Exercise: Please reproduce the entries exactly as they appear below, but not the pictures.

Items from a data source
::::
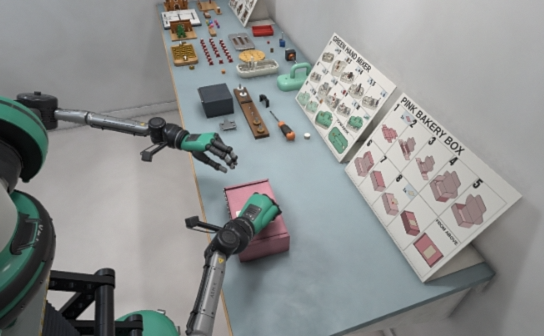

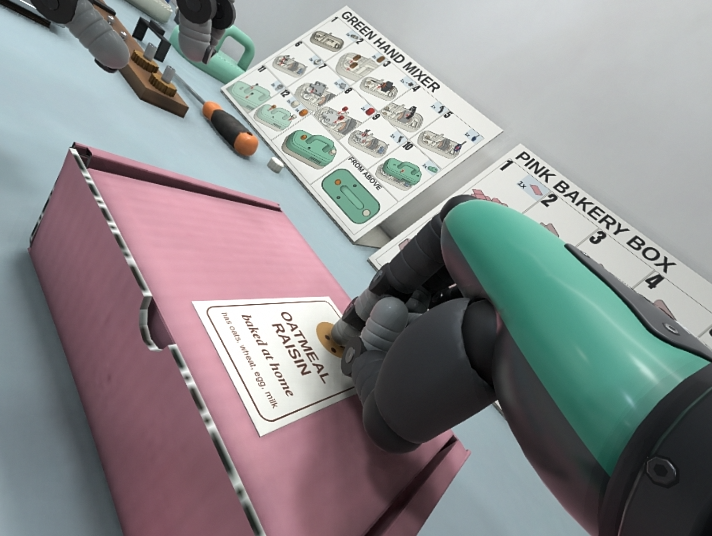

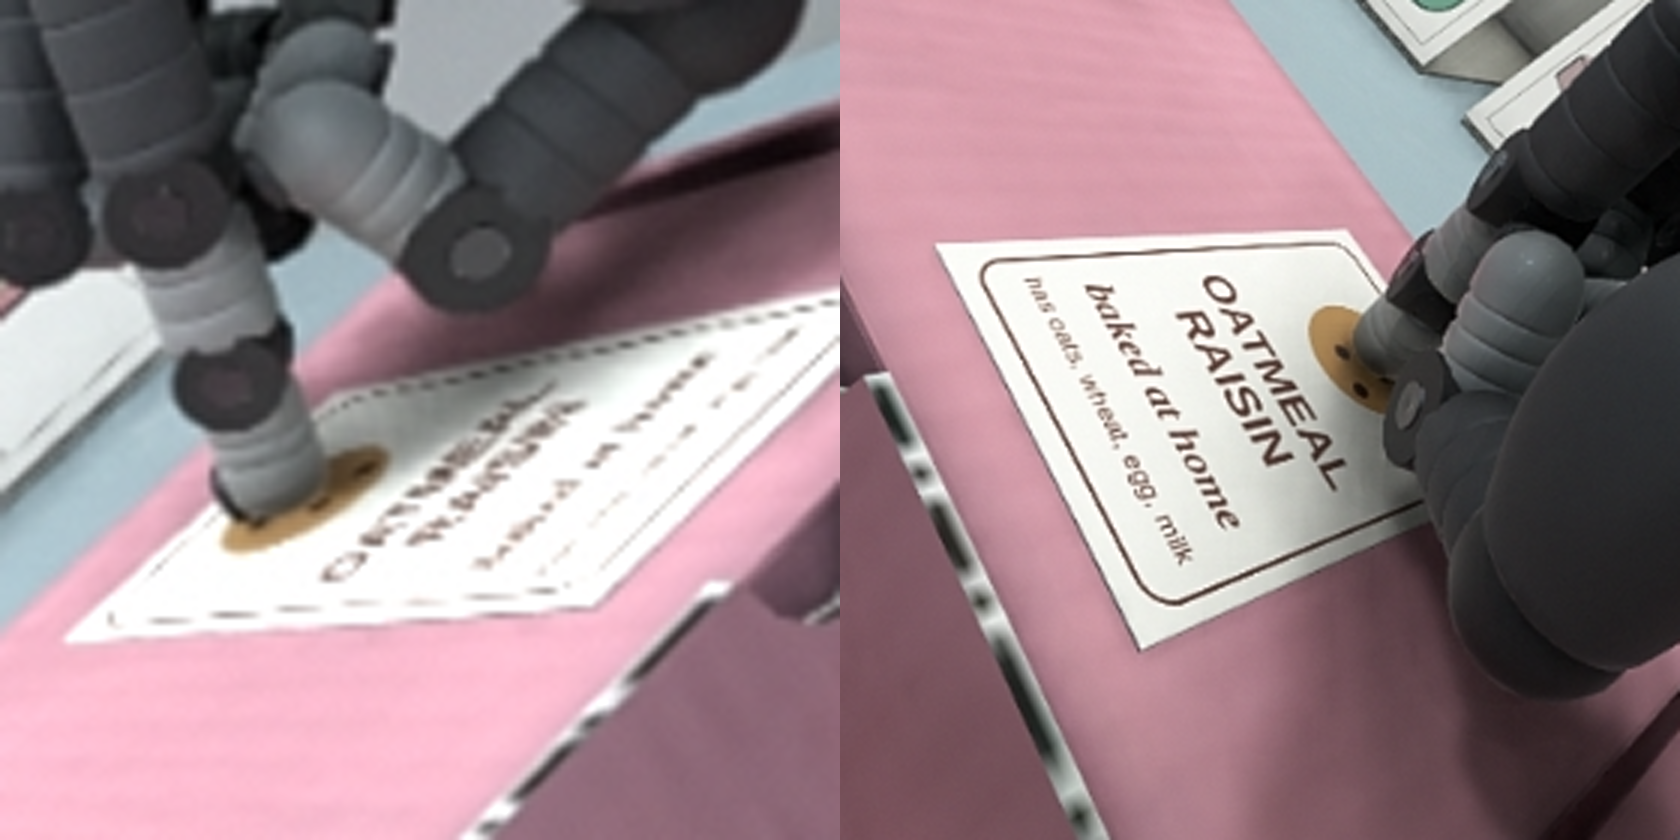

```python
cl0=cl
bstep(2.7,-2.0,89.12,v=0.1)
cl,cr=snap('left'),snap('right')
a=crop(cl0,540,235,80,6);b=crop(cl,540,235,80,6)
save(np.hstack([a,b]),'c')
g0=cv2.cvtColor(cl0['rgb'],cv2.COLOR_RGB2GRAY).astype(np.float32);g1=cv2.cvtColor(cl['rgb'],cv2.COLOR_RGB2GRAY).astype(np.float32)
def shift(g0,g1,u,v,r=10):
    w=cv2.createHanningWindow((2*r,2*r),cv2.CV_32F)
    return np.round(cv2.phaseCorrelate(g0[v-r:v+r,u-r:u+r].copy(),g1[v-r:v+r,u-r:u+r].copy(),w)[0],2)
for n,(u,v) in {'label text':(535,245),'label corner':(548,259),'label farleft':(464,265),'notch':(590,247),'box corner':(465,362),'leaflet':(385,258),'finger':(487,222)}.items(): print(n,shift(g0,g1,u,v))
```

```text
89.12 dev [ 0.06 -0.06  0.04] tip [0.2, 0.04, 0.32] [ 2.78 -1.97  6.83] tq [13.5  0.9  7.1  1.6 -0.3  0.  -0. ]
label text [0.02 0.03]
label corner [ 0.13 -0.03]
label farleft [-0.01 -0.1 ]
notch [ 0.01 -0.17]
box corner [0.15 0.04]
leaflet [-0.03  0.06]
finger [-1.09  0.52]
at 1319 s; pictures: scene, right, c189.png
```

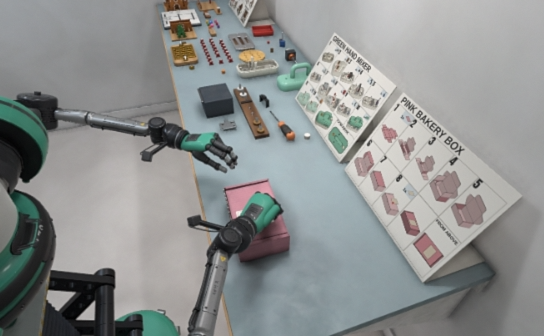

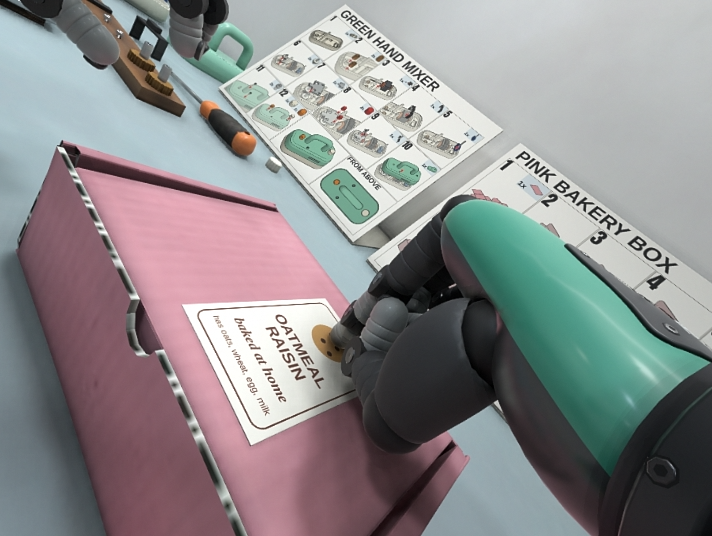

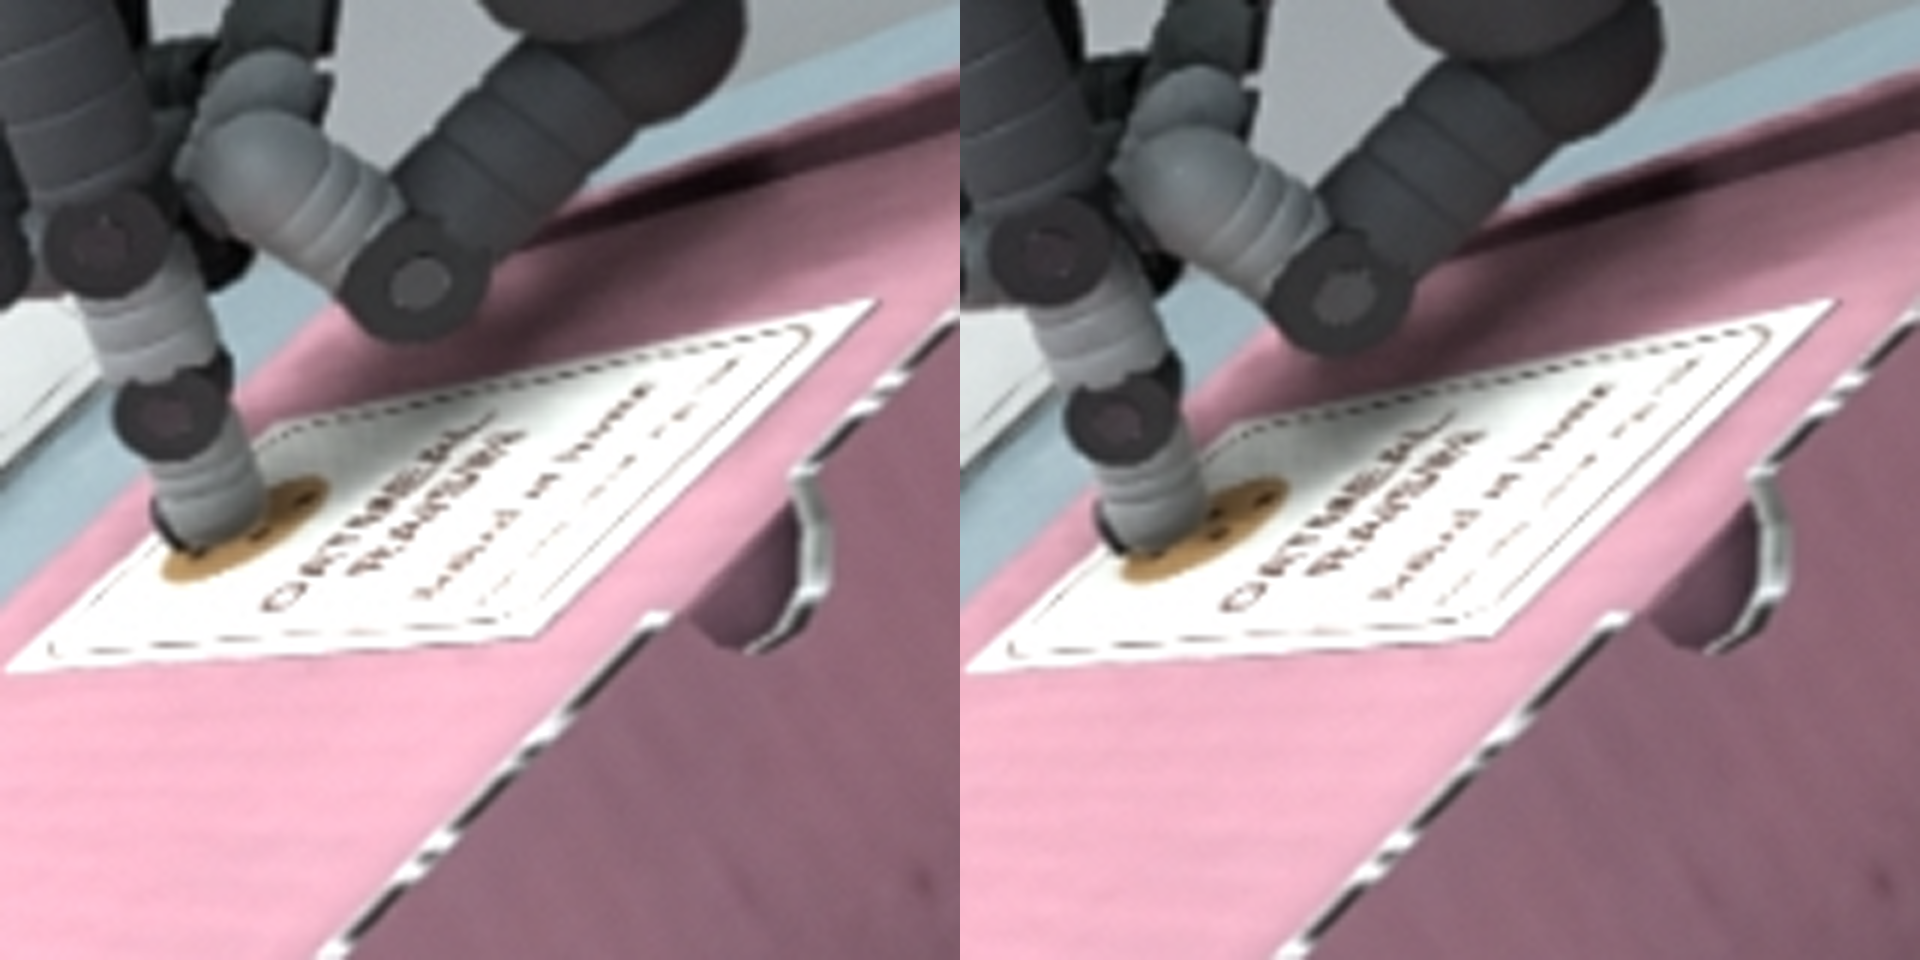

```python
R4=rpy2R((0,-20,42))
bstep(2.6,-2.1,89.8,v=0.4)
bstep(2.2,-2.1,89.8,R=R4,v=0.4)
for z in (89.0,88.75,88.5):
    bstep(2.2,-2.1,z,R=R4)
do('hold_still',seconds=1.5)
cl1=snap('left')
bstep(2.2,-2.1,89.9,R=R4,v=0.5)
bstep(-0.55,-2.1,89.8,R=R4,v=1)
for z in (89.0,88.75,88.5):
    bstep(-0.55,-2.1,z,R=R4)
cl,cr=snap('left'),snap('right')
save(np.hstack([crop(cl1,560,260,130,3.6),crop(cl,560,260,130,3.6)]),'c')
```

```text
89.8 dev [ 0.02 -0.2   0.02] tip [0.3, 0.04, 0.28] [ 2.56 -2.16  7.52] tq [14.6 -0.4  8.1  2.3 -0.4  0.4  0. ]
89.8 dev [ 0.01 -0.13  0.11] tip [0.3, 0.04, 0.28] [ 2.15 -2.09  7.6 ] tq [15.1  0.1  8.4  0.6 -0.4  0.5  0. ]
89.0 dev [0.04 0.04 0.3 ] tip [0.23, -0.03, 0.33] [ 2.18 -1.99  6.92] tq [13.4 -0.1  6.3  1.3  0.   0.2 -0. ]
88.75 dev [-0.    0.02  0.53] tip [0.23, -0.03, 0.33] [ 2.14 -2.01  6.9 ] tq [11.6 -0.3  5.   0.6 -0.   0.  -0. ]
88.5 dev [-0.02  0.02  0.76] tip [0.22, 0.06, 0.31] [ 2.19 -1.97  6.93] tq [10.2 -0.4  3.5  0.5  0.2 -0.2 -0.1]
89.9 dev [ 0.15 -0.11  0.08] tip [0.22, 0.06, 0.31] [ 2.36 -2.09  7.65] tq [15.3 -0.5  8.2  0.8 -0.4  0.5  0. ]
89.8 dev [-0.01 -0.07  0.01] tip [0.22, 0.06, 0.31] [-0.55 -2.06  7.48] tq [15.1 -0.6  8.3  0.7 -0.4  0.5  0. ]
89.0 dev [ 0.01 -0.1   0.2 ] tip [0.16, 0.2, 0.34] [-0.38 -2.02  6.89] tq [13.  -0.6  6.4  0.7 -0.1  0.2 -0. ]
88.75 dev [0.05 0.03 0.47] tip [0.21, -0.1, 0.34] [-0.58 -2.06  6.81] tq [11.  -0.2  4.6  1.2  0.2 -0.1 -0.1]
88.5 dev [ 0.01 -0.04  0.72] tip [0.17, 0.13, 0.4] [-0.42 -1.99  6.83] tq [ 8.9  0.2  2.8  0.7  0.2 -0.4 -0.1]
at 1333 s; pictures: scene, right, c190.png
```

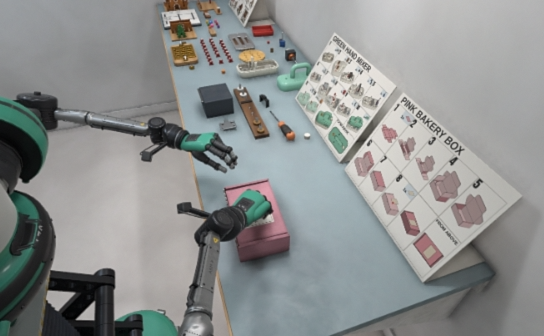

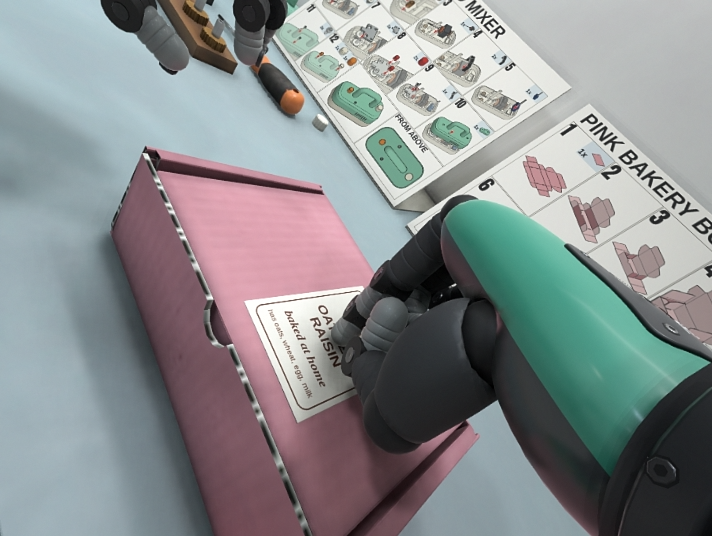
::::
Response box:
```python
cl0=cl
bstep(2.7,-2.0,89.12,v=0.1)
cl,cr=snap('left'),snap('right')
a=crop(cl0,540,235,80,6);b=crop(cl,540,235,80,6)
save(np.hstack([a,b]),'c')
g0=cv2.cvtColor(cl0['rgb'],cv2.COLOR_RGB2GRAY).astype(np.float32);g1=cv2.cvtColor(cl['rgb'],cv2.COLOR_RGB2GRAY).astype(np.float32)
def shift(g0,g1,u,v,r=10):
    w=cv2.createHanningWindow((2*r,2*r),cv2.CV_32F)
    return np.round(cv2.phaseCorrelate(g0[v-r:v+r,u-r:u+r].copy(),g1[v-r:v+r,u-r:u+r].copy(),w)[0],2)
for n,(u,v) in {'label text':(535,245),'label corner':(548,259),'label farleft':(464,265),'notch':(590,247),'box corner':(465,362),'leaflet':(385,258),'finger':(487,222)}.items(): print(n,shift(g0,g1,u,v))
```

```text
89.12 dev [ 0.06 -0.06  0.04] tip [0.2, 0.04, 0.32] [ 2.78 -1.97  6.83] tq [13.5  0.9  7.1  1.6 -0.3  0.  -0. ]
label text [0.02 0.03]
label corner [ 0.13 -0.03]
label farleft [-0.01 -0.1 ]
notch [ 0.01 -0.17]
box corner [0.15 0.04]
leaflet [-0.03  0.06]
finger [-1.09  0.52]
at 1319 s; pictures: scene, right, c189.png
```




```python
R4=rpy2R((0,-20,42))
bstep(2.6,-2.1,89.8,v=0.4)
bstep(2.2,-2.1,89.8,R=R4,v=0.4)
for z in (89.0,88.75,88.5):
    bstep(2.2,-2.1,z,R=R4)
do('hold_still',seconds=1.5)
cl1=snap('left')
bstep(2.2,-2.1,89.9,R=R4,v=0.5)
bstep(-0.55,-2.1,89.8,R=R4,v=1)
for z in (89.0,88.75,88.5):
    bstep(-0.55,-2.1,z,R=R4)
cl,cr=snap('left'),snap('right')
save(np.hstack([crop(cl1,560,260,130,3.6),crop(cl,560,260,130,3.6)]),'c')
```

```text
89.8 dev [ 0.02 -0.2   0.02] tip [0.3, 0.04, 0.28] [ 2.56 -2.16  7.52] tq [14.6 -0.4  8.1  2.3 -0.4  0.4  0. ]
89.8 dev [ 0.01 -0.13  0.11] tip [0.3, 0.04, 0.28] [ 2.15 -2.09  7.6 ] tq [15.1  0.1  8.4  0.6 -0.4  0.5  0. ]
89.0 dev [0.04 0.04 0.3 ] tip [0.23, -0.03, 0.33] [ 2.18 -1.99  6.92] tq [13.4 -0.1  6.3  1.3  0.   0.2 -0. ]
88.75 dev [-0.    0.02  0.53] tip [0.23, -0.03, 0.33] [ 2.14 -2.01  6.9 ] tq [11.6 -0.3  5.   0.6 -0.   0.  -0. ]
88.5 dev [-0.02  0.02  0.76] tip [0.22, 0.06, 0.31] [ 2.19 -1.97  6.93] tq [10.2 -0.4  3.5  0.5  0.2 -0.2 -0.1]
89.9 dev [ 0.15 -0.11  0.08] tip [0.22, 0.06, 0.31] [ 2.36 -2.09  7.65] tq [15.3 -0.5  8.2  0.8 -0.4  0.5  0. ]
89.8 dev [-0.01 -0.07  0.01] tip [0.22, 0.06, 0.31] [-0.55 -2.06  7.48] tq [15.1 -0.6  8.3  0.7 -0.4  0.5  0. ]
89.0 dev [ 0.01 -0.1   0.2 ] tip [0.16, 0.2, 0.34] [-0.38 -2.02  6.89] tq [13.  -0.6  6.4  0.7 -0.1  0.2 -0. ]
88.75 dev [0.05 0.03 0.47] tip [0.21, -0.1, 0.34] [-0.58 -2.06  6.81] tq [11.  -0.2  4.6  1.2  0.2 -0.1 -0.1]
88.5 dev [ 0.01 -0.04  0.72] tip [0.17, 0.13, 0.4] [-0.42 -1.99  6.83] tq [ 8.9  0.2  2.8  0.7  0.2 -0.4 -0.1]
at 1333 s; pictures: scene, right, c190.png
```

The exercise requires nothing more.